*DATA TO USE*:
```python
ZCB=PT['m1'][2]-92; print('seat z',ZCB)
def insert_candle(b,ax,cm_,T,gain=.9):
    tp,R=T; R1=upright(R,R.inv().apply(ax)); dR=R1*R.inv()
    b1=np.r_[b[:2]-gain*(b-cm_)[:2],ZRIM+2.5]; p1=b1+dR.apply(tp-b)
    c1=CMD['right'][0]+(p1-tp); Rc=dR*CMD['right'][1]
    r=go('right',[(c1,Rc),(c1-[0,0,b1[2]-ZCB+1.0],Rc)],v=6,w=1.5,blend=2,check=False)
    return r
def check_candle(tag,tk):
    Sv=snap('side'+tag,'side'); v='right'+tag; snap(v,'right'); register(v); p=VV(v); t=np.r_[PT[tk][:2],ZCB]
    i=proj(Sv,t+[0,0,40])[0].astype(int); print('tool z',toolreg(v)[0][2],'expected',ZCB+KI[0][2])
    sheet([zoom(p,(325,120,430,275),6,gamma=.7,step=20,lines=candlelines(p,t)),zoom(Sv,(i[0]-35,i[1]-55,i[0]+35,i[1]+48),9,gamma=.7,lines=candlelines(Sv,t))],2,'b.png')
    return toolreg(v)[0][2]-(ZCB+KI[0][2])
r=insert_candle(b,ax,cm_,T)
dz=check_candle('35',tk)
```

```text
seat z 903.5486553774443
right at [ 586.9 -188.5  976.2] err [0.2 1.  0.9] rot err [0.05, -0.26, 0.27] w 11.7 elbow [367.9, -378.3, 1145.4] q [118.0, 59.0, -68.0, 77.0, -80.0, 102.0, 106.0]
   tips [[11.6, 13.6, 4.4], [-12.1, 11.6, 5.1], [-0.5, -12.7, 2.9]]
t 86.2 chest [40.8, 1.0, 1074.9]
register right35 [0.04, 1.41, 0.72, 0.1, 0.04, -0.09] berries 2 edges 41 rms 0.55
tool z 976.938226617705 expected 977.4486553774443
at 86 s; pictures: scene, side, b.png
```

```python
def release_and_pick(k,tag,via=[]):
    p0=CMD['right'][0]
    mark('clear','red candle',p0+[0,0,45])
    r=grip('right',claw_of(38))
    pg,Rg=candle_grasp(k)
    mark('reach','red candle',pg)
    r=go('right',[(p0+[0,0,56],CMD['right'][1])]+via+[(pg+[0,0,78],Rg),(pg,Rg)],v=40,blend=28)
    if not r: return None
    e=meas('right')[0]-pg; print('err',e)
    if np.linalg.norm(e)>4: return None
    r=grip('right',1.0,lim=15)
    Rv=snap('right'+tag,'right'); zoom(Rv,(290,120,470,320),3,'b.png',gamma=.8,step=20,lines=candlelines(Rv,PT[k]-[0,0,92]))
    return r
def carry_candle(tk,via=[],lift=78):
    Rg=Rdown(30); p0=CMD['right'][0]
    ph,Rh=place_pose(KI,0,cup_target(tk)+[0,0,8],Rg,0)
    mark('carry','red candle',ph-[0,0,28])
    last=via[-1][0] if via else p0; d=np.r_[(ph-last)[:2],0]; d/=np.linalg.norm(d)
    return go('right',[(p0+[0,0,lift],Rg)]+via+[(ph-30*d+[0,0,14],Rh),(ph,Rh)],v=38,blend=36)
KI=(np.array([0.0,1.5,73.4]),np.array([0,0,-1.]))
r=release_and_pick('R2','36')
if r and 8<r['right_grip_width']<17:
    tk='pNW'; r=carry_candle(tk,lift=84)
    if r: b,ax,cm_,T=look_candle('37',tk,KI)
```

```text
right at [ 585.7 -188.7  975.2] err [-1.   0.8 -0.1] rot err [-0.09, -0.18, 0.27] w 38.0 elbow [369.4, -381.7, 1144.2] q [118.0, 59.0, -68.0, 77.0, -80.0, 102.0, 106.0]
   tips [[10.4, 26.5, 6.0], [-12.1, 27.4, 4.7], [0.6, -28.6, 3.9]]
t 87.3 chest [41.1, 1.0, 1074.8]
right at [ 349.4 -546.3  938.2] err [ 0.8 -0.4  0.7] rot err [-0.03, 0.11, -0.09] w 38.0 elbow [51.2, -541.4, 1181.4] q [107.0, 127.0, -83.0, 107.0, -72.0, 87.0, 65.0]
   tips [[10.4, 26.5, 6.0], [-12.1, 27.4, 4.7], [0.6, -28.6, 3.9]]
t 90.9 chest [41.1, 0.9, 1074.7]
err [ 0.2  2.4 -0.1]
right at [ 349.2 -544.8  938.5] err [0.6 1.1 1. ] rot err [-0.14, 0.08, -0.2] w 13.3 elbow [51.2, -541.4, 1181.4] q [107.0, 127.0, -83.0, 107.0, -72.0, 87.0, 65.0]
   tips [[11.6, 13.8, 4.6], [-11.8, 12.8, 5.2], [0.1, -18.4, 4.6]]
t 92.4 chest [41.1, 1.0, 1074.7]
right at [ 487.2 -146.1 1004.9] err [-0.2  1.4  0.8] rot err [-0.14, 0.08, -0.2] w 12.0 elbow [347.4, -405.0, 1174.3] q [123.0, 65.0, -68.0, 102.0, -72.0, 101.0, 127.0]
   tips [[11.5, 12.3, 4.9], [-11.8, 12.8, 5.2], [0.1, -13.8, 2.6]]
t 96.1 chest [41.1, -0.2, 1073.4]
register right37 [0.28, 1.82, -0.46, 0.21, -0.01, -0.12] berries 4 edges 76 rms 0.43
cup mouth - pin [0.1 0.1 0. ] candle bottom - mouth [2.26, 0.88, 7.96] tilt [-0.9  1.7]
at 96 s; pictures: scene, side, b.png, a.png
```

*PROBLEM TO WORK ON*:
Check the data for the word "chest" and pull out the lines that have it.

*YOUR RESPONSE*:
t 86.2 chest [40.8, 1.0, 1074.9]
t 87.3 chest [41.1, 1.0, 1074.8]
t 90.9 chest [41.1, 0.9, 1074.7]
t 92.4 chest [41.1, 1.0, 1074.7]
t 96.1 chest [41.1, -0.2, 1073.4]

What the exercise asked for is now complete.